The Role of Intermolecular Disulfide Bonds in Stabilizing the Structure of Peroxiredoxins

The comparative characterization of thermal stability of human peroxiredoxins 1–6 (Prx1–Prx6) has been performed by physicochemical and biochemical methods and the role of disulfide bonds in stabilizing their structure has been shown. Prx1 and Prx2 among the tested peroxiredoxins exhibit the highest peroxidase activity and thermal stability. Prx1 and Prx2 are more than 2 times more active on average with H2O2 and tert-butyl hydroperoxide as substrates compared to other peroxiredoxins and retain at least 50% activity after 30 min heating at a temperature of 64°C, which is more than 10°C higher compared to Prx3–Prx6. The reduction of the disulfide bonds between Prx1 and Prx2 leads to a decrease of their thermal stability, comparable to the thermal stability of Prx3–Prx6, which confirms the important role of the intermolecular S–S bonds in stabilizing the structure of these proteins.

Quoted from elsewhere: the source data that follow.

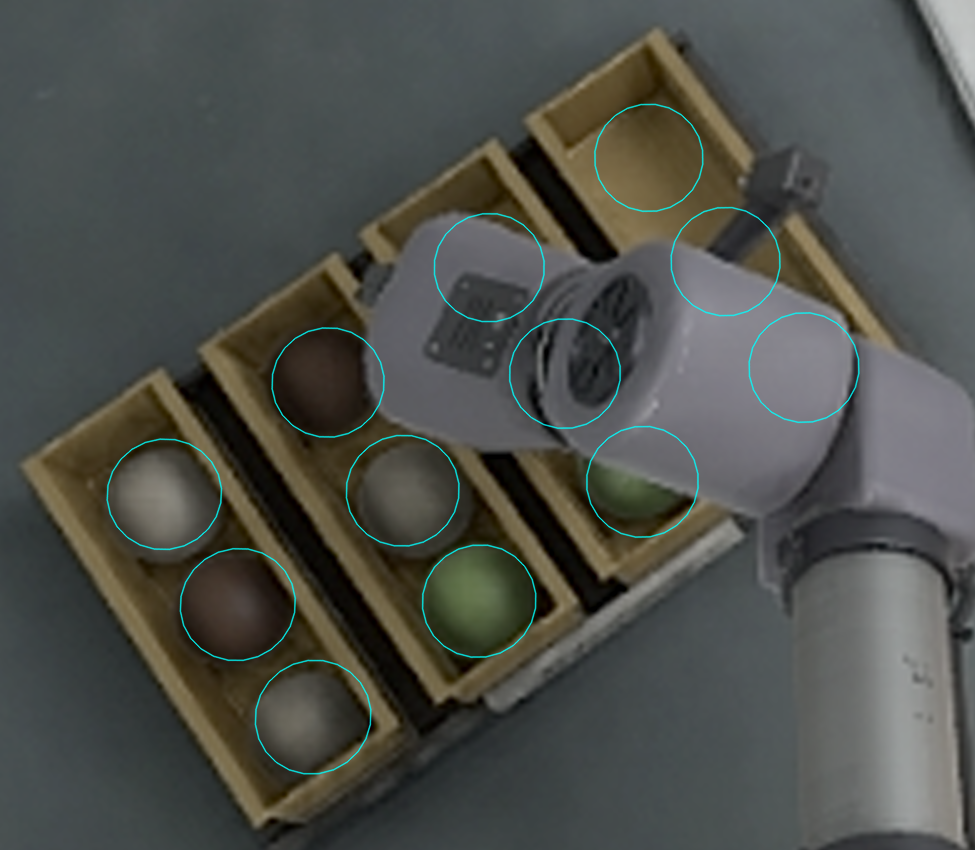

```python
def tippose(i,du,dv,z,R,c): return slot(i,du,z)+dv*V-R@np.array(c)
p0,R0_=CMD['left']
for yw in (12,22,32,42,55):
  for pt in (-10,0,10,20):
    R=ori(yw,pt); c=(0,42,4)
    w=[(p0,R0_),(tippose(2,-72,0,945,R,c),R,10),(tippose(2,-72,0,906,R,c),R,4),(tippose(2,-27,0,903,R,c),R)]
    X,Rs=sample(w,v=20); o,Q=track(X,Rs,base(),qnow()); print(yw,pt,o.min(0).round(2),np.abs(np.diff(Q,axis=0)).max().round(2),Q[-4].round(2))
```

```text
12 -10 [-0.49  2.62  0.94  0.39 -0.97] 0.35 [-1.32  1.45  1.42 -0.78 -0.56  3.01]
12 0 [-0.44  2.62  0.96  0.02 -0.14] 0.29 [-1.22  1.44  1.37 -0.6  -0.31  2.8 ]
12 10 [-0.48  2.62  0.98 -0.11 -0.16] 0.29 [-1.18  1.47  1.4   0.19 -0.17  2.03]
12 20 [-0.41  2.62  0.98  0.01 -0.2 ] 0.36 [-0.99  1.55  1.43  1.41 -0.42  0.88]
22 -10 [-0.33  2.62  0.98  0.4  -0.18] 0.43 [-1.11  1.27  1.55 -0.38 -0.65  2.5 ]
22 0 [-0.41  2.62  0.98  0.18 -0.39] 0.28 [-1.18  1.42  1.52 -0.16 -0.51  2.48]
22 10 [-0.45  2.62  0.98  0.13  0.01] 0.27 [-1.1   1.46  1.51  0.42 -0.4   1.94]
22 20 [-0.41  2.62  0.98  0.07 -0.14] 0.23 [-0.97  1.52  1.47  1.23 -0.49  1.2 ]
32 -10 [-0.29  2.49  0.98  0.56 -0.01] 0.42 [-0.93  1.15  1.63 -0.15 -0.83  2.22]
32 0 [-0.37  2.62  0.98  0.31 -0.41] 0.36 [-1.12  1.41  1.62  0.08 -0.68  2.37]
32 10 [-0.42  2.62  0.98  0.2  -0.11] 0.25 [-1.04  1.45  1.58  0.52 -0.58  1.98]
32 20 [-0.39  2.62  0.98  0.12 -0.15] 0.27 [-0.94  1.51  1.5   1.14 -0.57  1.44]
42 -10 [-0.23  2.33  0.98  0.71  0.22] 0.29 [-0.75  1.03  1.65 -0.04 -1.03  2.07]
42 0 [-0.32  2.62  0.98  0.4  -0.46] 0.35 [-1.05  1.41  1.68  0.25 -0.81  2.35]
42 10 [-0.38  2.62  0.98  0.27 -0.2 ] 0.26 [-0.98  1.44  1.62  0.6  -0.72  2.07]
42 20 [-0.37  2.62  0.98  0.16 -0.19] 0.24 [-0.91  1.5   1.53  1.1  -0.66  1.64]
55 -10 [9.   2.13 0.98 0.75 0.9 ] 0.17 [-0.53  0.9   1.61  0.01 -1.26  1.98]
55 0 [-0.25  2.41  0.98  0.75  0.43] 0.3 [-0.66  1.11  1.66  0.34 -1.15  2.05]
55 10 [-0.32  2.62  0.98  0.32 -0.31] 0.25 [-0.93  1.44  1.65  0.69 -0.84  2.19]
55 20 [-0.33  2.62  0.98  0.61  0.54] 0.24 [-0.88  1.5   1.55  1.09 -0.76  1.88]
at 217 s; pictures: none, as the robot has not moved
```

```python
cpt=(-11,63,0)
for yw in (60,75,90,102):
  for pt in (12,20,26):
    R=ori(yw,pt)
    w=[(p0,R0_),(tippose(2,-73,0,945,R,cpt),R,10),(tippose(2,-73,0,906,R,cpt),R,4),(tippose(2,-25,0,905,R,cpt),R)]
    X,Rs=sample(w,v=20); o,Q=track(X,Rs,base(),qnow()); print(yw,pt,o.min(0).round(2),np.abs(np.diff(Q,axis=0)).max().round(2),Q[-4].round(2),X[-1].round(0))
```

The Effect of Exogenous Peroxiredoxin 6 on the State of Mesenteric Vessels and the Small Intestine in Ischemia–Reperfusion Injury

Oxidative stress is the main component of pathogenesis in ischemia–reperfusion injury. The administration of exogenous antioxidants suppresses oxidative stress and may decrease the severity of ischemia–reperfusion injury. The intestine is one of the most sensitive organs to the effect of ischemia–reperfusion. A rat model of a small intestine ischemia–reperfusion injury, based on occlusion of the superior mesenteric artery, was used in this work. Recombinant peroxiredoxin 6, a representative of an ancient family of peroxidases that are able to neutralize a broad range of both organic and inorganic peroxides, was used as an exogenous antioxidant. The intravenous administration of the exogenous peroxiredoxin 6 prior to ischemia–reperfusion minimizes tissue injury and reduces apoptotic cell death in the intestine and the mesenteric vessels. The impact of the exogenous peroxiredoxin 6 upon the NO level elevation in animal blood has been shown to be correlated with the enhanced inducible NO synthase expression. Thus, the use of exogenous peroxiredoxin 6 in ischemia–reperfusion injury of the intestine and the mesenteric vessels promotes normalization of the tissue redox homeostasis, structure protection, and restoration of the microvasculature.

Construction of a fusion enzyme exhibiting superoxide dismutase and peroxidase activity

A chimeric gene construct encoding human peroxiredoxin 6 and Mn-superoxide dismutase from Escherichia coli was developed. Conditions for expression of the fusion protein in E. coli cell were optimized. Fusing of the enzymes into a single polypeptide chain with peroxiredoxin 6 at the N-terminus (PSH) did not affect their activities. On the contrary, the chimeric protein with reverse order of enzymes (SPH) was not obtained in a water-soluble active form. The active chimeric protein (PSH) exhibiting both peroxidase and superoxide dismutase activities was prepared and its physicochemical properties were characterized.